Trade fairground in Hamburg, Germany

Hamburg Messe is a business unit of Hamburg Messe und Congress GmbH.

The area of Hamburg Messe hosts about 40 trade fairs annually, with over 15000 exhibitors and 700000 visitors.

About 15 events are operated by Hamburg Messe itself.

== Exhibition grounds ==
The convention center consists of eleven halls with a total space of 87000 m^{2} and another 10000 m^{2} outside of the halls.

=== "Neue Messe Hamburg" ===

The current site is the result of a large expansion undertaken from 2004 to 2008 according to the plans of architect Christoph Ingenhoven. Originally the fair ground was bound to the area between St. Petersburger Straße, Karolinenstraße und Holstenglacis / Bei den Kirchhöfen and consisted of the halls 1 to 12. It was then extended west across Karolinenstraße with another four halls (A1 to A4). The original halls 9 to 12 became B1 to B4 and halls 1 to 8 were replaced with the new halls B5 to B7.

The original hall 8 was 24 meters in height and had complete glass walls, making this hall particularly useful for large exhibits like full hot air balloons. It was also used for some concerts.

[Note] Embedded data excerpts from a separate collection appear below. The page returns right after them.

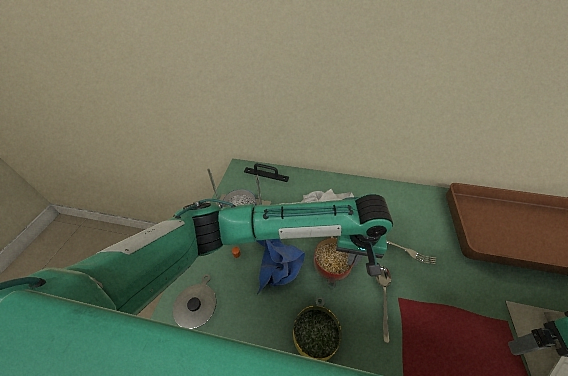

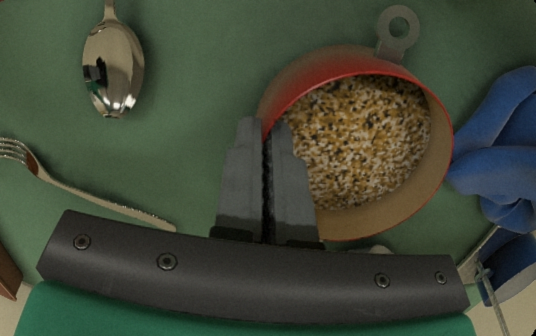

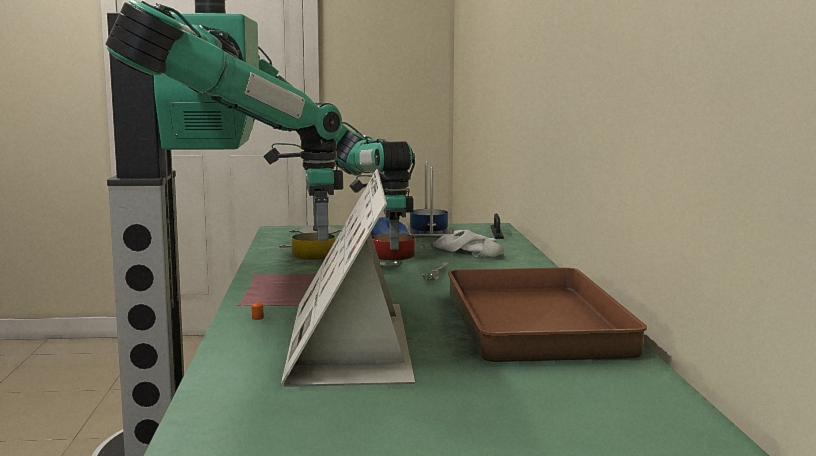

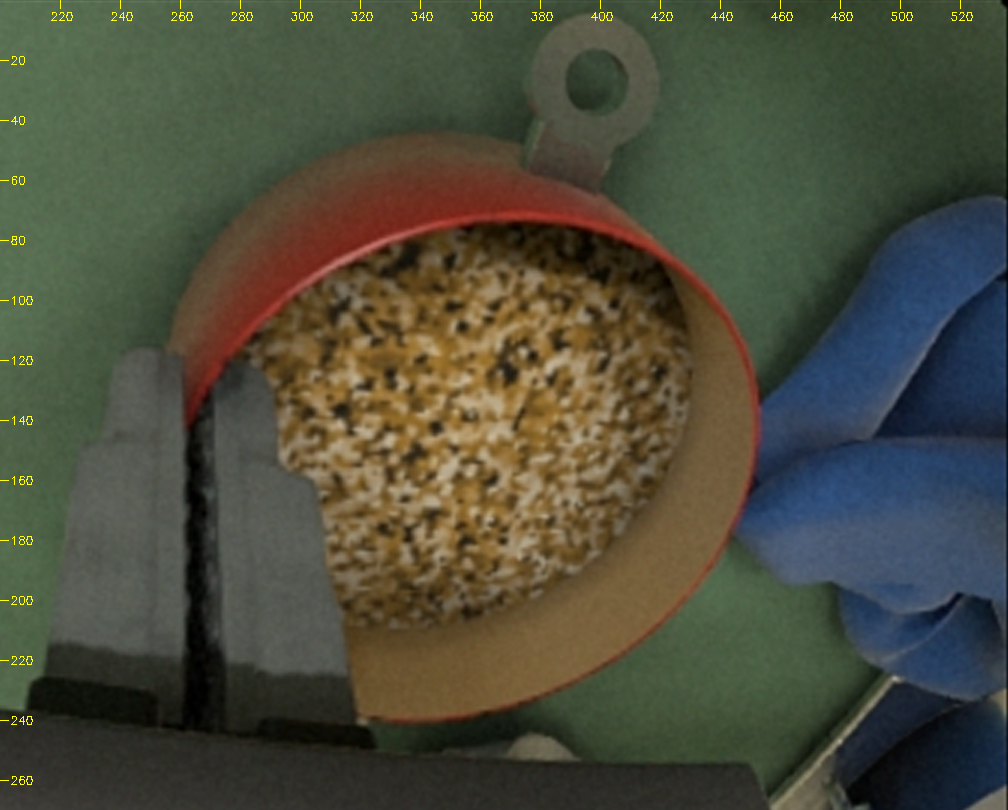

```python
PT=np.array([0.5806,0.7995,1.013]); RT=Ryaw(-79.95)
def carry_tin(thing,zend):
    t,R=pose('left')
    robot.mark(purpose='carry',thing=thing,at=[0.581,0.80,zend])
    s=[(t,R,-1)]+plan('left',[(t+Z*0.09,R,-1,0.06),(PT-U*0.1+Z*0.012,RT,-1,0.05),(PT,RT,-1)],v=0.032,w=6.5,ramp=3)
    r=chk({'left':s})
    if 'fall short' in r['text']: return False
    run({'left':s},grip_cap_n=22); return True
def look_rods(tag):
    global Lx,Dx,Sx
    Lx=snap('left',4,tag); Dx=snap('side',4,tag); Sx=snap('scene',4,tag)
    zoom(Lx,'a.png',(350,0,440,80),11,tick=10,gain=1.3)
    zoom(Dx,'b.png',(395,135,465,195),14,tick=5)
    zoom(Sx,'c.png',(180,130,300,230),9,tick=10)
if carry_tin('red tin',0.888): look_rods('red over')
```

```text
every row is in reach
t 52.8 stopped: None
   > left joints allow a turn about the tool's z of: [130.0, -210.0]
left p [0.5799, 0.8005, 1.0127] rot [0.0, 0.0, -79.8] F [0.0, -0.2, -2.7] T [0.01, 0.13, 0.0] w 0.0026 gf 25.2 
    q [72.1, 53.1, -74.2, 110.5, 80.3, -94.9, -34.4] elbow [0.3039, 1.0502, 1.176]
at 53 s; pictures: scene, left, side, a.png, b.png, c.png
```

== Events and exhibitions ==
The well known and regular events hosted on the premises of the Hamburg Messe include among others:
- OMR Festival – digital marketing and technology conference
- Aircraft Interiors Expo – International convention for aircraft interiors (operated by Reed Exhibitions in co-operation with Hamburg Messe und Congress)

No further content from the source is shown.